Nos estudos de Festini, os pesquisadores, seguindo um paradigma estabelecido, orientam seus participantes a esquecer por meio de instruções explícitas que incluem uma "sugestão de esquecimento". Essas pistas, diz ela, não são apenas uma invenção do laboratório. Na vida real, uma sugestão de esquecimento pode vir implicitamente ao coletar pedidos de drive-thru: se alguém mudar seu pedido, poderá dizer "Oh, não importa! Não quero mais isso". Ou, na aula, um instrutor pode dizer a seus alunos para desconsiderar uma declaração anterior, se ela for imprecisa ou não for mais relevante.

As evidências do laboratório de Festini sugerem não apenas que essas dicas de esquecimento funcionam, mas também promovem a remoção de informações da memória de trabalho direcionada a um objetivo em um processo que é "diferente - e mais benéfico do que - simplesmente reduzir o processamento de informações", diz ela. “Também temos evidências de que outras tarefas que exigem atenção podem interromper a eficiência do esquecimento direcionado na memória de trabalho”. Isso torna o processo de esquecimento trabalhoso e distinto de apenas interromper o processamento da informação, ecoando parte do trabalho de Banich.

Em outros estudos, Festini e seus colegas descobriram que o esquecimento direcionado em adultos mais velhos é prejudicado em comparação com adultos mais jovens, mas que as dicas explícitas de esquecimento ainda podem ajudar a mitigar a interferência na memória de trabalho para adultos mais jovens e mais velhos. Embora a pesquisa da equipe de Festini não tenha examinado especificamente as aplicações clínicas, ela sugere que a remoção voluntária de informações da memória de trabalho pode ser mais difícil para indivíduos com transtorno depressivo maior ou TDAH, por exemplo.

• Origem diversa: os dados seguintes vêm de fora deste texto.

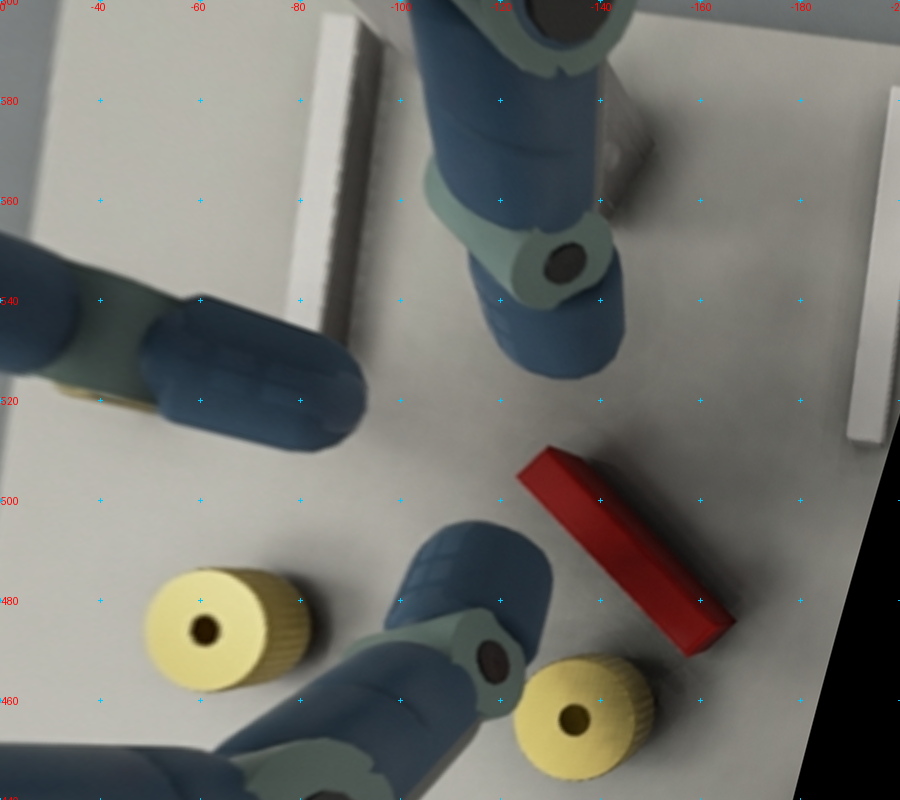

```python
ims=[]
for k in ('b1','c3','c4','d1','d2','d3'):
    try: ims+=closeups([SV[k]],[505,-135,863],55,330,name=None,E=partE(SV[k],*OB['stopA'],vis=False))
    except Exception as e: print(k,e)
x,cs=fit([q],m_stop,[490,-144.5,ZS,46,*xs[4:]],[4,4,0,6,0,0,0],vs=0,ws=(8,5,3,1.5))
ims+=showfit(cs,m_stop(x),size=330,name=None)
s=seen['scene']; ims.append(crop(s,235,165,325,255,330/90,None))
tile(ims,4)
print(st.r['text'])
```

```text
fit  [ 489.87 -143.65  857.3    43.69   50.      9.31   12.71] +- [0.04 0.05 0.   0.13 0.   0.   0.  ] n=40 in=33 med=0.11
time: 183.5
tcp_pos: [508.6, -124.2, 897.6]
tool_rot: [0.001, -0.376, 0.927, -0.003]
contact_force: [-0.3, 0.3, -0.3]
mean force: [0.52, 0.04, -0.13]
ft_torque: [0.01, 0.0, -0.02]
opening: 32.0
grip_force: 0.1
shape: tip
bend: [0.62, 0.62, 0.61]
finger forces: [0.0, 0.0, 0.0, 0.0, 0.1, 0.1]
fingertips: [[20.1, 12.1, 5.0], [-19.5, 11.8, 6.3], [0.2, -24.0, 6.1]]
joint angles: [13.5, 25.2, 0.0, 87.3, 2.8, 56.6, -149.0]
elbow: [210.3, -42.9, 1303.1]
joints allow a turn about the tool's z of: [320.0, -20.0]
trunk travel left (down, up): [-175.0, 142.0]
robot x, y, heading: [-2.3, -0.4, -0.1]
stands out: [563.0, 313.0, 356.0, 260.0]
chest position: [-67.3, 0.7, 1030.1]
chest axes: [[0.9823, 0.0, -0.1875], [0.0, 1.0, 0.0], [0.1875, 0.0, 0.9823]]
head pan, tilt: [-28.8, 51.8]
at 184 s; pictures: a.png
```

Banich também especulou sobre como o corpo do trabalho poderia ajudar a contribuir para a compreensão e tratamento do PTSD, observando que as pessoas com PTSD tendem a generalizar memórias (por exemplo, quando um veículo saindo pela culatra pode desencadear a memória de uma explosão). Como o processo de esquecimento parece ser trabalhoso e melhor quando direcionado especificamente, aqueles com PTSD podem ter desafios para identificar e suprimir a memória específica. "Existe um efeito paradoxal de que, se você disser para parar de pensar em algo, na verdade você precisa identificar e pensar sobre isso para suprimi-lo", diz ela.

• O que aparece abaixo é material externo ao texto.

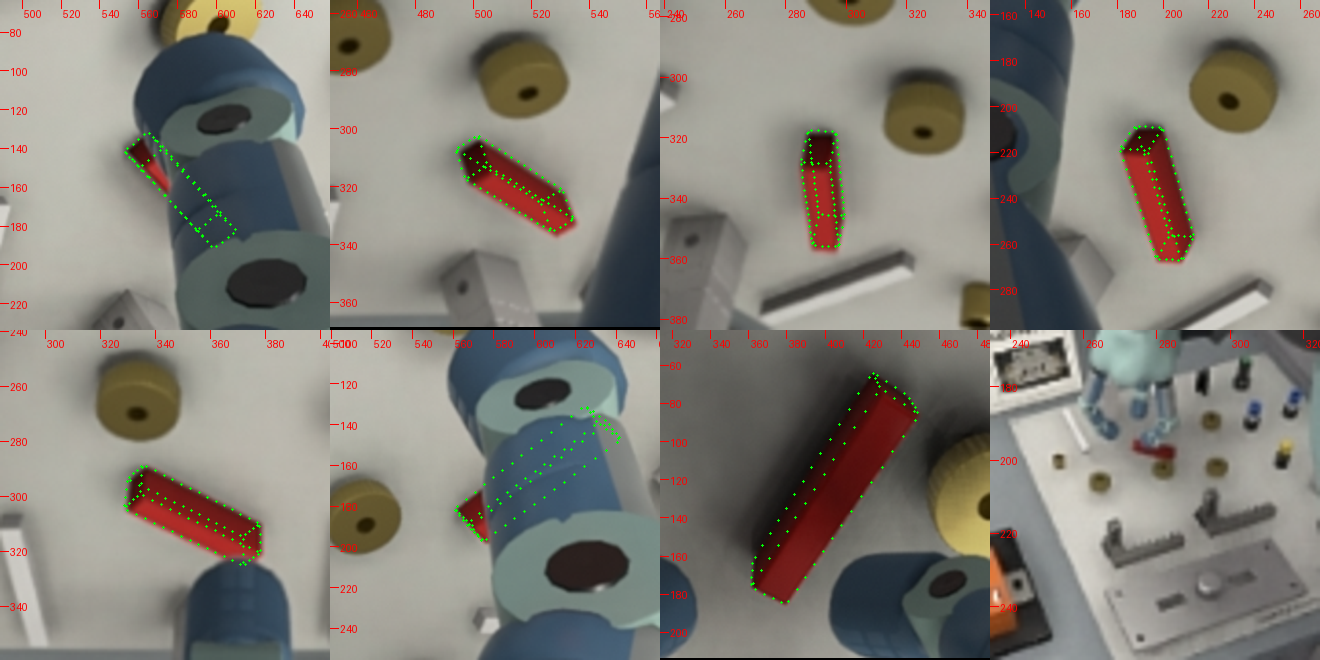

Atualmente, Festini está realizando um novo estudo sobre como e quando as pessoas removem informações da memória de trabalho que são designadas como menos valiosas ou menos importantes, sem fornecer instruções específicas para "esquecer". "Estou curiosa para entender qual é o ponto de inflexão para motivar alguém a se empenhar na remoção de informações da memória de trabalho ", diz ela, "uma vez que há benefícios claros na remoção de informações menos valiosas, mas esse processo de remoção é cuidadosamente exigente."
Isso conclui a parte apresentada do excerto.